Like all the University Wits, he had a wild reputationit was believed that he was an atheist, kept mistresses, fought the police. Yet this reputation may well have been the deliberate disguise of a man whose true nature was not at all wild. It is possible that Marlowe was a secret agent for the Queen's Government, and that the enemies who killed him were the country's enemies, but the mystery of his short life remains.

Marlowe's reputation as a dramatist rests on five playsTamburlaine, Doctor Faustus, The jew of Malta, Edward II, and Dido, Queen of Carthage. In this handful of plays appears the first true voice of the Renaissance, of the period of new learning, new freedom, new enterprise, of the period of worship of Man rather than of God.

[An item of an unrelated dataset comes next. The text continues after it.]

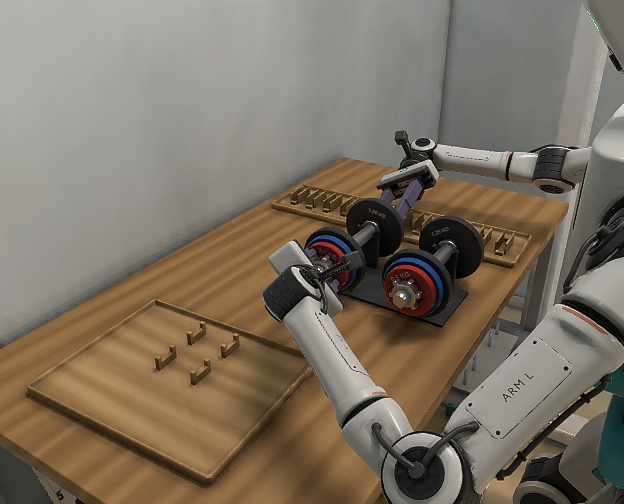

Marlowe sums up the New Age. The old restrictions of the Church and the limitations on knowledge have been destroyed; the world is opening up and the ships are sailing to new lands; wealth is being amassed; the great national aggressors are rising. But, above all, it is the spirit of human freedom, of limitless human power and enterprise that Marlowe's plays convey.

Fau.
Ah Faustus,
Now hast thou but one bare hower to liue,
And then thou must be damnd perpetually:
Stand stil you euer moouing spheres of heauen,
That time may cease, and midnight neuer come:
Faire Natures eie, rise, rise againe, and make
Perpetuall day, or let this houre be but a yeere,
A moneth, a weeke, a naturall day,
That Faustus may repent, and saue his soule,
O lente lente curite noctis equi:
The starres mooue stir, time runs, the clocke wil strike,
The diuel wil come, and Faustus must be damnd.
O Ile leape vp to my God: who pulles me downe?
See see where Christs blood streames in the firmament,
One drop would saue my soule, halfe a drop, ah my Christ,

The clocke striketh twelue.
O it strikes, it strikes, now body turne to ayre,
Or Lucifer wil beare thee quicke to hel: Thunder and lightning.

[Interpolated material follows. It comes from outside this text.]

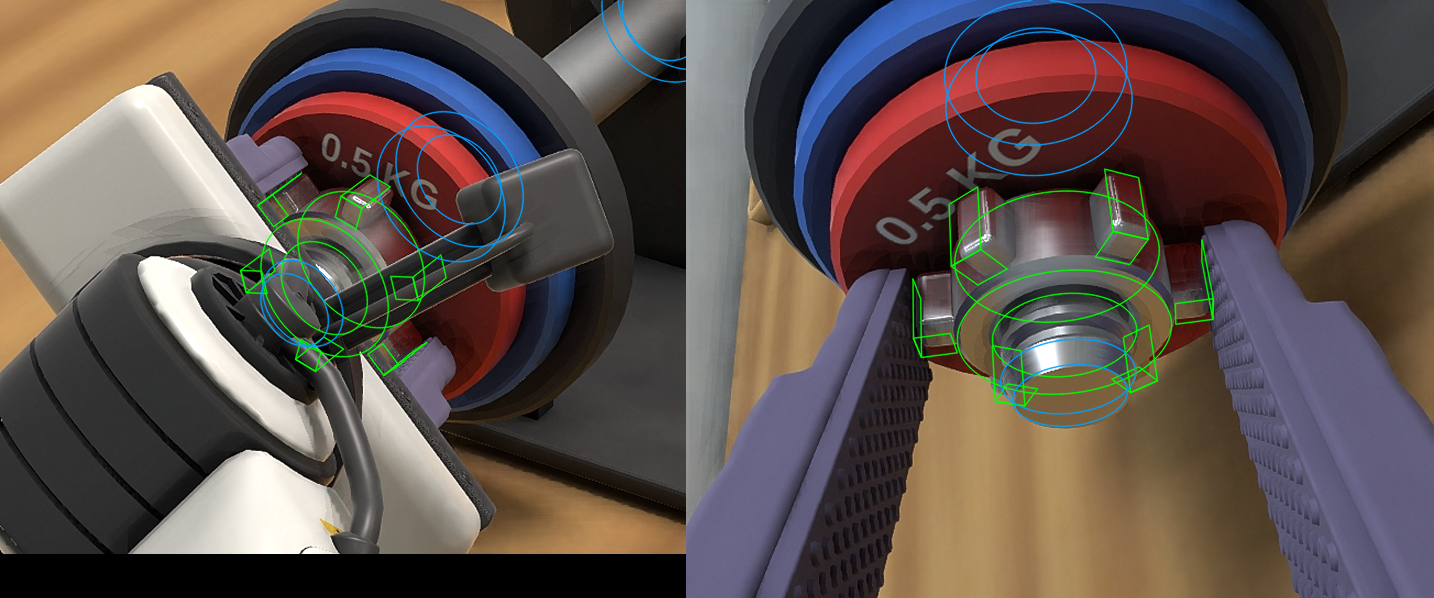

Oh soule, be changde into little water drops,
And fal into the Ocean, nere be found:
My God, my God, looke not so fierce on me: Enter diuels.

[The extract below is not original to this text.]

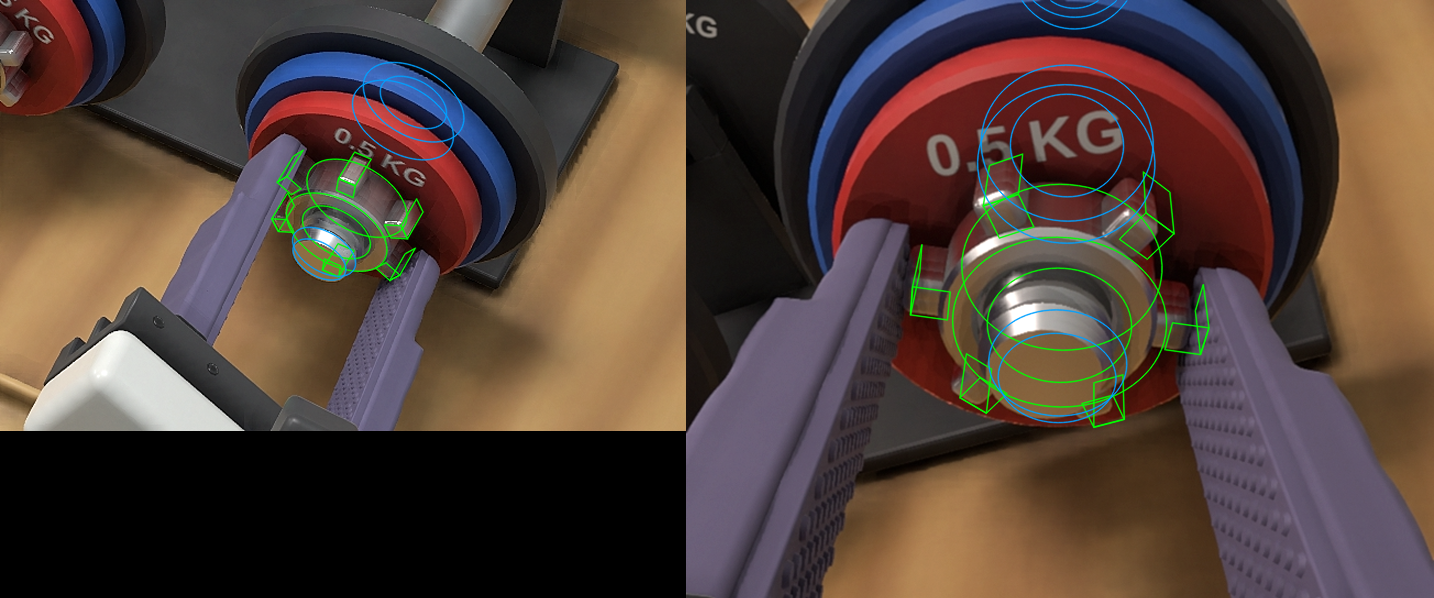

Adders, and Serpents, let me breathe a while:
Vgly hell gape not, come not Lucifer,
Ile burne my bookes, ah Mephastophilis. Exeunt
Enter Chorus
Cut is the branch that might haue growne ful straight,
And burned is Apolloes Laurel bough,
That sometime grew within this learned man:
Faustus is gone, regard his hellish fall,
Whose fiendful fortune may exhort the wise,
Onley to wonder at vnlawful things,
whose deepenesse doth intise such forward wits,
To practice more than heaunly power permits. Exit.
------------------------------------------------------------

Faustus
Ah Faustus,
Now hast thou but one bare hour to live,
And then thou must be damned perpetually.
Stand still you ever moving spheres of heaven,
That time may cease, and midnight never come;
Fair Nature's eye, rise, rise again, and make
Perpetual day, or let this hour be but a
year,
A month, a week, a natural day,
That Faustus may repent, and save his soul.
O lente, lente, currite noctis equi:.
The stars move still, time runs, the clock will strike.
The devil will come, and Faustus must be damned.
O, I'll leap up to my God: who pulls me down?
See, see where Christ's blood streames in the firmament;
One drop would save my soule, half a drop, ah, my Christ!
..
The clock striketh twelve
O, it strikes, it strikes! Now, body, turn to air,
Or Lucifer will bear thee quick to hell. Thunder and lightning.

O soul, be changed into little water drops,
And fall into the ocean, ne'er be found.
My God, my God, look not so fierce on me; Enter Devils.

Adders, and serpents, let me breathe a while;
Ugly hell gape not, come not Lucifer;
I'll burn my books! Ah, Mephistophilis. Exeunt

Enter Chorus.
Cut is the branch that might have grown full straight,
And burned is Apollo's laurel bough,
That sometime grew within this learned man.
Faustus is gone; regard his hellish fall,
Whose fiendful fortune may exhort the wise,
Only to wonder at unlawful things,
Whose deepness doth entice such forward wits,
To practice more than heavenly power permits. Exit.